A mecânica da queda funciona de maneira relativamente direta. Quando grandes volumes de ações são colocados à venda simultaneamente, a oferta supera a demanda e os preços caem. Investidores estrangeiros costumam operar posições de grande porte, de modo que suas saídas têm peso desproporcional sobre o índice. Além disso, movimentos dessa magnitude tendem a gerar um efeito psicológico: investidores locais, ao perceberem a tendência de baixa, podem antecipar perdas e também reduzir posições, amplificando o ciclo negativo.
Entre os fatores que motivam a cautela dos estrangeiros com o Brasil, destaca-se a incerteza em relação à trajetória dos juros. A taxa básica de juros (Selic) — que define o custo do dinheiro na economia e serve de referência para uma série de investimentos de renda fixa — segue em patamar elevado. Quando há dúvidas sobre o ritmo em que os juros vão cair, a renda fixa se torna um concorrente ainda mais atrativo para a bolsa: por que aceitar o risco das ações se títulos públicos oferecem retorno elevado com menor volatilidade? Esse raciocínio é especialmente válido para gestores internacionais que analisam o Brasil em perspectiva comparada com outros emergentes.
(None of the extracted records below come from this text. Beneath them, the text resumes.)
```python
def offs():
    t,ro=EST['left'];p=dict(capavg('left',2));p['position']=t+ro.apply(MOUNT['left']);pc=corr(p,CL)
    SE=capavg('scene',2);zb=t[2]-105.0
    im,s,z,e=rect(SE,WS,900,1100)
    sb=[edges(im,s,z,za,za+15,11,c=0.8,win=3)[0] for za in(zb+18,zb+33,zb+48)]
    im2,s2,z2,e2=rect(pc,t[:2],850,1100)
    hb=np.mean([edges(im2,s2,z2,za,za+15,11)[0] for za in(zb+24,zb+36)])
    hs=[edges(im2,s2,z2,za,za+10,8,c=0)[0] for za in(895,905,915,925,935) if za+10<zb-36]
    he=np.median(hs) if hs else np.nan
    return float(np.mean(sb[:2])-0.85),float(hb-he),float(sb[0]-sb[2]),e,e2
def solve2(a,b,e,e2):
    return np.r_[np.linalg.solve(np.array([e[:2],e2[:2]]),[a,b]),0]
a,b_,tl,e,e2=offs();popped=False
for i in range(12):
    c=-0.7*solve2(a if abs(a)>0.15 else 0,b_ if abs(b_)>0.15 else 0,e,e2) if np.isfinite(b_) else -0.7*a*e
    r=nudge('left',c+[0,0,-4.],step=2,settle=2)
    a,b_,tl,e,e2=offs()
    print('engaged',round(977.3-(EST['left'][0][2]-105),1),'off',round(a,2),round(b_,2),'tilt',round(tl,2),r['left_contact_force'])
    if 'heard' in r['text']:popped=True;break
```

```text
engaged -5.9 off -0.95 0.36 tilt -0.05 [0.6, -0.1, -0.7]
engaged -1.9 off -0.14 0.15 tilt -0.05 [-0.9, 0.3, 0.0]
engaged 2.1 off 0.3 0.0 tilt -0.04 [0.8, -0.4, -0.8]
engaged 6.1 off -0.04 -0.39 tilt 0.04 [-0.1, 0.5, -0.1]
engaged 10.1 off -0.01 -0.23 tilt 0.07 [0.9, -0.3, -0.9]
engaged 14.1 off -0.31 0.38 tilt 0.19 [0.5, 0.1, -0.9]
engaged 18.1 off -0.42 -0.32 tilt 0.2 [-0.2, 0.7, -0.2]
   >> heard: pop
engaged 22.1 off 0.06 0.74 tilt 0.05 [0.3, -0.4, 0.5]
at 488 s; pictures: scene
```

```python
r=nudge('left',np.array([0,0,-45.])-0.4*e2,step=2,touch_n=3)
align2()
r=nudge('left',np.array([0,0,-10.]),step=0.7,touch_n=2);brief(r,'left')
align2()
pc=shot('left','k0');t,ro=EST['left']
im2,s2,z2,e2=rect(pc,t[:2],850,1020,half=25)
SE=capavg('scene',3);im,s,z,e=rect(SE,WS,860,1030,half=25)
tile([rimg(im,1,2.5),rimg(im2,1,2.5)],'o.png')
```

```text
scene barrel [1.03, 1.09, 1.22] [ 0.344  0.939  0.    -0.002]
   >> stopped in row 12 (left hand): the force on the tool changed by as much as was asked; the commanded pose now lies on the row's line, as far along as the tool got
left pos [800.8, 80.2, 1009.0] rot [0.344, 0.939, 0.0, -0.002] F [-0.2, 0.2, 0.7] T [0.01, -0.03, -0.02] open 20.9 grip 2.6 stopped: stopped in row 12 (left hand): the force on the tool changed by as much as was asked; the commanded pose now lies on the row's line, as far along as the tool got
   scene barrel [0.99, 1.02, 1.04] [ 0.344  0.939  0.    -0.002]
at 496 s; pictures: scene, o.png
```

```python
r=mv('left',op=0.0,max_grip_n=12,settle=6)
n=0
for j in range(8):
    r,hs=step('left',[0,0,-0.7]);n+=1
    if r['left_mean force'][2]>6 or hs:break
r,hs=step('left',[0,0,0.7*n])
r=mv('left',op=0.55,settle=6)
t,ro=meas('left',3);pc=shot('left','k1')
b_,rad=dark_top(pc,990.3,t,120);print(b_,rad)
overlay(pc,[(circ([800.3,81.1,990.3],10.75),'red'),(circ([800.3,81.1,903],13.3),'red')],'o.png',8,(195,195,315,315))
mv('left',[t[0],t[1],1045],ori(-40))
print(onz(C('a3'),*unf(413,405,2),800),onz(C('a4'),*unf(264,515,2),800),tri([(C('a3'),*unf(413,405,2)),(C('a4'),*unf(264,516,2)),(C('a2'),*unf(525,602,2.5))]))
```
As incertezas fiscais adicionam outra camada de complexidade. O equilíbrio das contas públicas é monitorado de perto pelo mercado, pois desequilíbrios persistentes podem pressionar a inflação, limitar o espaço para corte de juros e deteriorar a percepção de risco-país — uma medida síntese do quanto os investidores exigem de prêmio extra para aplicar recursos em um determinado país. Quando o risco-país sobe, os ativos domésticos, incluindo as ações, tendem a ser penalizados. No horizonte político, o calendário eleitoral, ainda que distante, já começa a influenciar o posicionamento de investidores que antecipam cenários e ajustam portfólios com antecedência.
O agravamento do cenário geopolítico global completa o quadro. Em momentos de instabilidade internacional — sejam conflitos armados, tensões comerciais ou incertezas em grandes economias —, investidores tendem a migrar para ativos considerados mais seguros, como títulos do governo norte-americano ou o dólar. Esse comportamento, chamado de voo para a qualidade, penaliza mercados emergentes como o Brasil de maneira desproporcional, independentemente dos fundamentos locais.
Os perdedores imediatos desse ciclo são os investidores com posições compradas em ações brasileiras, em especial aqueles que entraram no mercado durante o período de euforia e agora veem seus ganhos se evaporar. Empresas listadas em bolsa também sofrem, pois uma queda acentuada do índice encarece o custo de captar recursos via emissão de ações. Por outro lado, quem manteve posições em renda fixa ou em ativos dolarizados pode estar se beneficiando do cenário, já que a saída de estrangeiros costuma pressionar também a taxa de câmbio.
O que esperar adiante? Reversões de tendência em bolsas de valores dependem de mudanças nas variáveis que as desencadearam. Uma sinalização mais clara sobre o ritmo de queda dos juros, uma melhora no quadro fiscal ou uma redução das tensões geopolíticas externas poderiam recompor o apetite pelo mercado acionário brasileiro. Historicamente, períodos de saída intensa de capital estrangeiro são seguidos por janelas de oportunidade para investidores com horizonte de longo prazo — mas o timing desse retorno é, por definição, incerto. O comportamento da bolsa nas próximas sessões será um indicador importante sobre se o mercado já precificou os riscos ou se há espaço para novas correções.